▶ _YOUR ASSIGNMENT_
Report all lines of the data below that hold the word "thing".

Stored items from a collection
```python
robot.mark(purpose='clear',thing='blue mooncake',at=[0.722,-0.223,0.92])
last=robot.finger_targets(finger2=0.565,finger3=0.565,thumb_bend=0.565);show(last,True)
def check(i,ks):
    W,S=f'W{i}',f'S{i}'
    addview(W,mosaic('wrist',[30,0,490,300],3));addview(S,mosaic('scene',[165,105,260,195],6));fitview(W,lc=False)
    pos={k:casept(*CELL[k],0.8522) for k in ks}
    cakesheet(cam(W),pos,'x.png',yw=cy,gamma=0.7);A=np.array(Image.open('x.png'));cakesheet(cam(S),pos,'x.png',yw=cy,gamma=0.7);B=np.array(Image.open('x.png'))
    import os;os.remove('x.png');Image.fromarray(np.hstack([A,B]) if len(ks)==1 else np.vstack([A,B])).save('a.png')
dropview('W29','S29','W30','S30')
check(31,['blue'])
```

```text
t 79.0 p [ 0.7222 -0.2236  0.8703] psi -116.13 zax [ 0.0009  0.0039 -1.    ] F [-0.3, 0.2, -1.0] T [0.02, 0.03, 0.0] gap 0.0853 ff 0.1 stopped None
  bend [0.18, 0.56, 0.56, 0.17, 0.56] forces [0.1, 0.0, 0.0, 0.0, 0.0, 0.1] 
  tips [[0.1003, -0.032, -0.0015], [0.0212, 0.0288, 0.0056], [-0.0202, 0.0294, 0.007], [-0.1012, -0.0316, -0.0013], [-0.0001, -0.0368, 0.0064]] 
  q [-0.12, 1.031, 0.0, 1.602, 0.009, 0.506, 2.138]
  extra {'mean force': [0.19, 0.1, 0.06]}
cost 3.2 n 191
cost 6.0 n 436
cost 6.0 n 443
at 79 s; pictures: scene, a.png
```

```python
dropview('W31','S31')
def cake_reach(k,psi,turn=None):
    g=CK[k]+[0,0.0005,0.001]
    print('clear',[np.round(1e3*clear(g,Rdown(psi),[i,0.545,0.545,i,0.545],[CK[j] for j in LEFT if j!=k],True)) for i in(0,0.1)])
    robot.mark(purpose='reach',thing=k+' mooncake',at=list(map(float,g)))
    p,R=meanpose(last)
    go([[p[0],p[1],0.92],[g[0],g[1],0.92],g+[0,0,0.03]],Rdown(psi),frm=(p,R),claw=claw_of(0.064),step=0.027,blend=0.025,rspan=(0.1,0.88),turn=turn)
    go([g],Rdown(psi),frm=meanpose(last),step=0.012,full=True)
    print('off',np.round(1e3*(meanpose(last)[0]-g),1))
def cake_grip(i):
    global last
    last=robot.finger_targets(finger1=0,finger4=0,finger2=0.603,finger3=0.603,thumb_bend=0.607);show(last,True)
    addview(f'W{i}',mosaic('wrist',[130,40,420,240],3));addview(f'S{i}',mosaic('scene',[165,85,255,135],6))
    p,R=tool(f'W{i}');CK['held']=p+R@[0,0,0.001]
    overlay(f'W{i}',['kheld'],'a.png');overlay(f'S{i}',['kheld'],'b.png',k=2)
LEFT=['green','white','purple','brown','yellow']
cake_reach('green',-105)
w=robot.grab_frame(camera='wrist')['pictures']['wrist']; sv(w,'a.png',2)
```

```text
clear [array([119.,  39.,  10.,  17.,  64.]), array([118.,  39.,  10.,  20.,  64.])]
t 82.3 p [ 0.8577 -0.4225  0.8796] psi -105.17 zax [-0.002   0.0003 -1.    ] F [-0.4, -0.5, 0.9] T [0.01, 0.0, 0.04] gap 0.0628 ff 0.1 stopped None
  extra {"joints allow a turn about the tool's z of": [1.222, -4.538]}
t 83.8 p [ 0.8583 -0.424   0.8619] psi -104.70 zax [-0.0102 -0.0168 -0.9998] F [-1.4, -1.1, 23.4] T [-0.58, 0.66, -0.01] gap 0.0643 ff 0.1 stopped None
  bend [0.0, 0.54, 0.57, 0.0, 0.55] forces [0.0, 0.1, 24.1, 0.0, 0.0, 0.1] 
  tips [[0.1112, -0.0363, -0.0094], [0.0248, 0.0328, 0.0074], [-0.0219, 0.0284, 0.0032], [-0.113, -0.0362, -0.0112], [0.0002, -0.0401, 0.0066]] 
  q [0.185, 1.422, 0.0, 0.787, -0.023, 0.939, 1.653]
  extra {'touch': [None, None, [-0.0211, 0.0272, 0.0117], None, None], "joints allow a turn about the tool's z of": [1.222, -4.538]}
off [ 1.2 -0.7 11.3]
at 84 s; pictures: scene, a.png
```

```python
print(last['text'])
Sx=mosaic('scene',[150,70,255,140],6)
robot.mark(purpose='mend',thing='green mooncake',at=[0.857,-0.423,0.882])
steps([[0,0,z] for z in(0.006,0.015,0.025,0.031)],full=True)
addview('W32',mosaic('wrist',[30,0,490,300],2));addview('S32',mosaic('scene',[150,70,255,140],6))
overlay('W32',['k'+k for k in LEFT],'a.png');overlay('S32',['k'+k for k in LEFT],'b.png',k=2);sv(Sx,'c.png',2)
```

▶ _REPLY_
robot.mark(purpose='clear',thing='blue mooncake',at=[0.722,-0.223,0.92])
    robot.mark(purpose='reach',thing=k+' mooncake',at=list(map(float,g)))
robot.mark(purpose='mend',thing='green mooncake',at=[0.857,-0.423,0.882])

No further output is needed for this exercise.